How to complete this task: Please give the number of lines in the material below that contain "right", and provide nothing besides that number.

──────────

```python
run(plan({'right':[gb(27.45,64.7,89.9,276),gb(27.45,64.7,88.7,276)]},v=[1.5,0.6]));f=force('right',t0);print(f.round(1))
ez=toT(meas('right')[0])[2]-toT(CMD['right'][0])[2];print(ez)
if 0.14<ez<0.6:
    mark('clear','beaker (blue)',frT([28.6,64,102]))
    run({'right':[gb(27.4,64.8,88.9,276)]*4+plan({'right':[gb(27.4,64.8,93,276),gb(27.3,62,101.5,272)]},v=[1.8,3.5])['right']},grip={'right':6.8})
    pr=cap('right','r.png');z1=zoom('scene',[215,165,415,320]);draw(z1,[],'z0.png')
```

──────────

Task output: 4